In an editorial yesterday, we described Australia’s repeal of its carbon tax as “a retrograde step”. I would prefer the simpler “backward”, not least because retrograde comes from Latin, retro, backward and gradus, step.

The heatwave was bound to cause an outbreak of conditionitis, and The Independent was not immune. Yesterday we reported that the TUC wanted bosses to send workers home “in hot conditions”. Meaning, “when it is hot”.

Guy Keleny has complained about this form of journalese recently, but it is hard to eradicate. In yesterday’s report of Nick Hancock’s record-breaking 43-day stay in a plastic box on Rockall, we described its location as 260 miles west of “Scotland’s Outer Hebrides”. The geographical possessive is not a form found in normal speech, but Japan’s Mount Fuji and New York’s Times Square are familiar places in what used to be London’s Fleet Street.
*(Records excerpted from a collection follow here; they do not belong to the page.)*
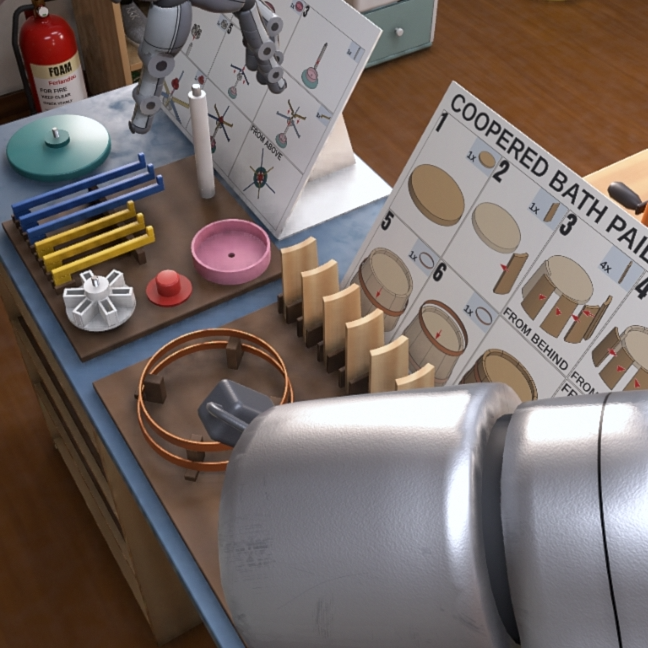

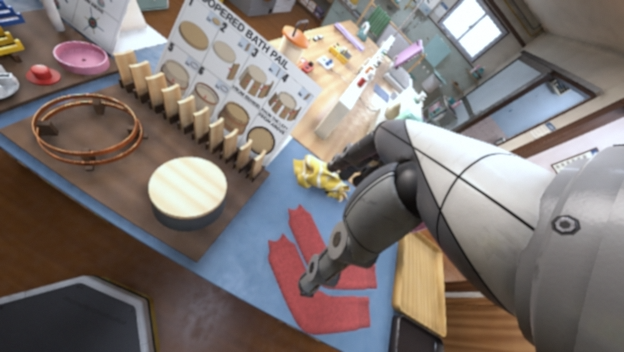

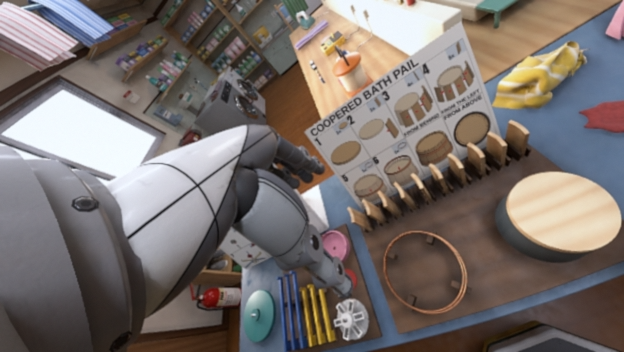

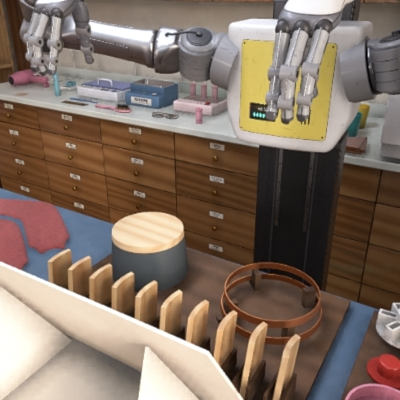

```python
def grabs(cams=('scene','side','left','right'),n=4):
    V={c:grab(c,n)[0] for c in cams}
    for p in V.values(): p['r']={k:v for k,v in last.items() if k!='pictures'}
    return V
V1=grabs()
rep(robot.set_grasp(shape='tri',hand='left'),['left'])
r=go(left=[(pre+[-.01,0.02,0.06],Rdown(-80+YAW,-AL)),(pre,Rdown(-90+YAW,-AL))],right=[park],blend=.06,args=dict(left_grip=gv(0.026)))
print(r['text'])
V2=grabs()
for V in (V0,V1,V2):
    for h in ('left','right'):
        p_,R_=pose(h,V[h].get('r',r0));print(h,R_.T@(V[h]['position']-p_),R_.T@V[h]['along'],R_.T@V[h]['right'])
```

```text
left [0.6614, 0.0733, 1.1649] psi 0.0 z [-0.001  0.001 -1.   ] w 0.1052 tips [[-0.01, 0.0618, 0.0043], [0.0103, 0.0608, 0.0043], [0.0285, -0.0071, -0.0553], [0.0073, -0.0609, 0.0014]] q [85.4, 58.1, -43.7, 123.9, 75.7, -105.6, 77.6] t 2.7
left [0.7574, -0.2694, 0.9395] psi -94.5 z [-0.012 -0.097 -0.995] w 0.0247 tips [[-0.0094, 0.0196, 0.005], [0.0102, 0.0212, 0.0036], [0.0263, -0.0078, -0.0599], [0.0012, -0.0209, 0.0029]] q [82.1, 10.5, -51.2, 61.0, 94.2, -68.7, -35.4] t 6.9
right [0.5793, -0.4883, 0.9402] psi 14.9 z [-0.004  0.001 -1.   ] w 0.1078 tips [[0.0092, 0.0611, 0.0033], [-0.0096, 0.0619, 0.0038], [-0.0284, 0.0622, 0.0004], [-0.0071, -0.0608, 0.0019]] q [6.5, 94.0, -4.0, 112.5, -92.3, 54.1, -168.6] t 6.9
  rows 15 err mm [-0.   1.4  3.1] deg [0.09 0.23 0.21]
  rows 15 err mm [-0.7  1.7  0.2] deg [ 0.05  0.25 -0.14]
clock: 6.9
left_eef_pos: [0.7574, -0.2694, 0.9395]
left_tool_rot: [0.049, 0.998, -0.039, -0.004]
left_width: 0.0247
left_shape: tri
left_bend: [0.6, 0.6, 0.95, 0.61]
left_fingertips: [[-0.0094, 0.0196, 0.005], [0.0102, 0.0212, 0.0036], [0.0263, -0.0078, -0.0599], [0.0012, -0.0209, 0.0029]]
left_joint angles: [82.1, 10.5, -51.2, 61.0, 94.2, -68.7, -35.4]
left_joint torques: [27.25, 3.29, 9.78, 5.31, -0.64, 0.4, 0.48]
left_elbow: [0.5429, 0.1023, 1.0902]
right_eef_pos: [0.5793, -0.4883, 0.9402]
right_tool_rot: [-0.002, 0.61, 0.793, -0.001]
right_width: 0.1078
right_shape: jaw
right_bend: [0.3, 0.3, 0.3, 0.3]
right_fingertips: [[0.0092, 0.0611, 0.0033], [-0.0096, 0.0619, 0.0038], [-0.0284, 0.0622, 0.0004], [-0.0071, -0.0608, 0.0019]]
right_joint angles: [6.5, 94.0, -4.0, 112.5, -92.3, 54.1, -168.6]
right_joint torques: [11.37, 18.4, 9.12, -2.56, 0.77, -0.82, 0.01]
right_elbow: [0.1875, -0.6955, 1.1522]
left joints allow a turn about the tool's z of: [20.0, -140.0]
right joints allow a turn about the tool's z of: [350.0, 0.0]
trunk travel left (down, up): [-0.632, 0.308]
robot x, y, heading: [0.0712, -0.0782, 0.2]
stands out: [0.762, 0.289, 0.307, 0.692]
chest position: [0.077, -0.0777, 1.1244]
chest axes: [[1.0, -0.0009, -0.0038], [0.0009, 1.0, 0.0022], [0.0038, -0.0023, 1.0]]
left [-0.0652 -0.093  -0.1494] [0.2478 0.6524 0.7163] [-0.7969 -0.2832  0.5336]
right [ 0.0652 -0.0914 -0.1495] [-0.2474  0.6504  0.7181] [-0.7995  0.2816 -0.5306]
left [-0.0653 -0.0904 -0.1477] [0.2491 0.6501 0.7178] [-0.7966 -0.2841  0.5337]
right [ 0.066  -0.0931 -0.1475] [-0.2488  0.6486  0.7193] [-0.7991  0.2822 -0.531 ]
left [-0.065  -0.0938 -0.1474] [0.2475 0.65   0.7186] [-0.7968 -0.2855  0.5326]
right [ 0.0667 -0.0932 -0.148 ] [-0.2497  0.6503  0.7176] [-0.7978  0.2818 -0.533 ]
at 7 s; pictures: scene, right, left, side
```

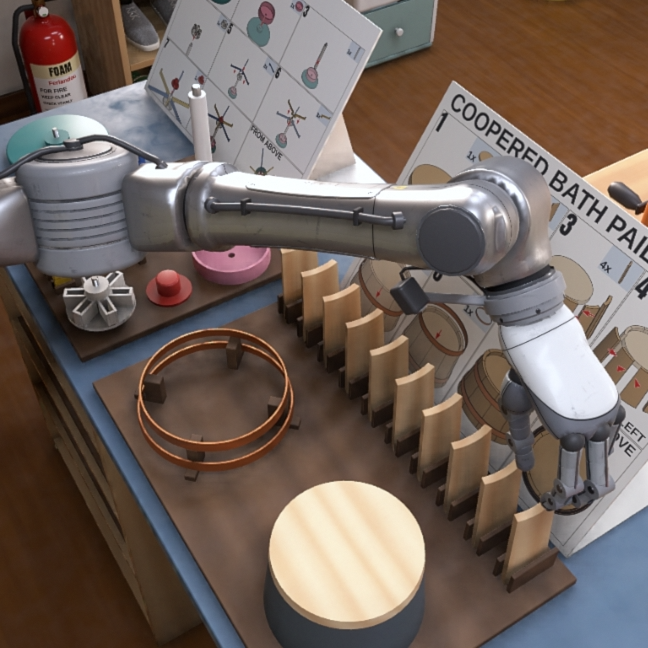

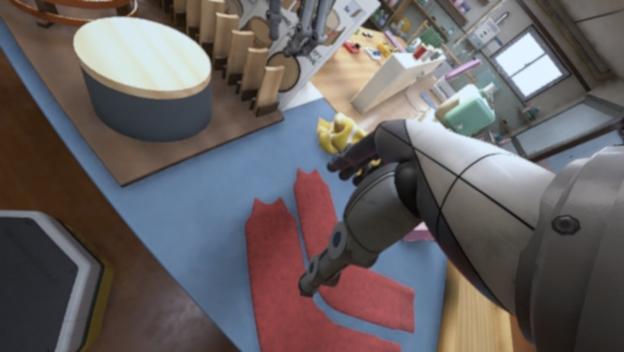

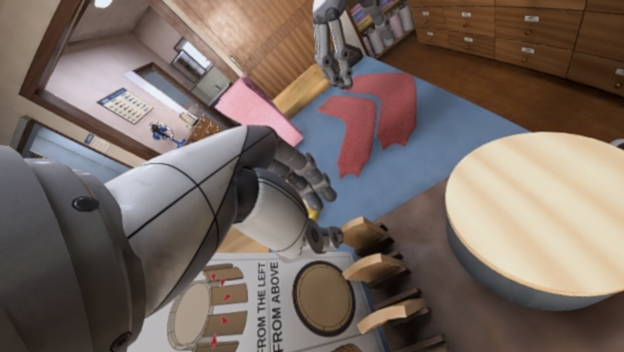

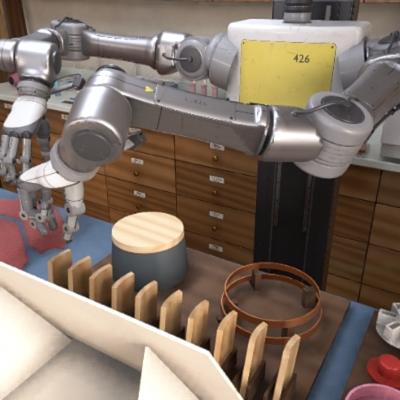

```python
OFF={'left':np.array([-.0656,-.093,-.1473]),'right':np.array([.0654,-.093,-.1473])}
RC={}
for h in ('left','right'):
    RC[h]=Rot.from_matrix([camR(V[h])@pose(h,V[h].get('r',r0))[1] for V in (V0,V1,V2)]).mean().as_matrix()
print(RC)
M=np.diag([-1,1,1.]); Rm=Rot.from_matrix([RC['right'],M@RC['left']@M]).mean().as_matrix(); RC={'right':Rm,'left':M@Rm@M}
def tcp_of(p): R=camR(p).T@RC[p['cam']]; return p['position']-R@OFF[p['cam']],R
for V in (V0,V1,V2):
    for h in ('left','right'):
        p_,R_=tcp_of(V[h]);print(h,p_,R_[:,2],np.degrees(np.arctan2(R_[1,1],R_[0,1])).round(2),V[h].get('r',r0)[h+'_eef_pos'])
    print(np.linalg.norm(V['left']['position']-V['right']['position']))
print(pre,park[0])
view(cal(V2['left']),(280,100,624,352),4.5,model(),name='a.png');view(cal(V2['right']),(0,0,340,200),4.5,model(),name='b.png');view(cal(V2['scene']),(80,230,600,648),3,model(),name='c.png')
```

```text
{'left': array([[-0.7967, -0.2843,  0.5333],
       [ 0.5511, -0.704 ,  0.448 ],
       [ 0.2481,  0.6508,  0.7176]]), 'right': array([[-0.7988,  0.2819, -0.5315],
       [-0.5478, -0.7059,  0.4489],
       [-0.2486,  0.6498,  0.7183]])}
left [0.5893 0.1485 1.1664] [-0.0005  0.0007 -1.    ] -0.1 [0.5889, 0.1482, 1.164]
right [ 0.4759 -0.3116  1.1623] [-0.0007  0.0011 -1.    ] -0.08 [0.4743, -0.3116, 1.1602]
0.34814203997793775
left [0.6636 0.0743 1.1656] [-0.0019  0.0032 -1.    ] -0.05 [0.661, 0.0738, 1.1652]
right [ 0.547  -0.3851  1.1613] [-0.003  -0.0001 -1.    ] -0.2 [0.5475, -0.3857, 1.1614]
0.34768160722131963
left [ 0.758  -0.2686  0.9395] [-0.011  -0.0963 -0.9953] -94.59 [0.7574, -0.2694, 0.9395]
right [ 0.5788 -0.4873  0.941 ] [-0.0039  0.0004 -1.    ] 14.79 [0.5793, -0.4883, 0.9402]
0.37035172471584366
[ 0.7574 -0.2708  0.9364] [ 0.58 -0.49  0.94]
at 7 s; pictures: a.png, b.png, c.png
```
The internet is often blamed for propagating invented quotations, usually attributed to Lincoln or Voltaire, but it is a powerful engine for chasing misattributed words of wisdom. My enjoyment of our Big Read yesterday on the expunging of the Devil from the Church of England’s christening service was interrupted by the suspicion that Voltaire did not actually say, when asked on his deathbed to renounce Satan: “This is no time to be making enemies.” A check confirmed that there is no evidence he said it – which is a shame, really.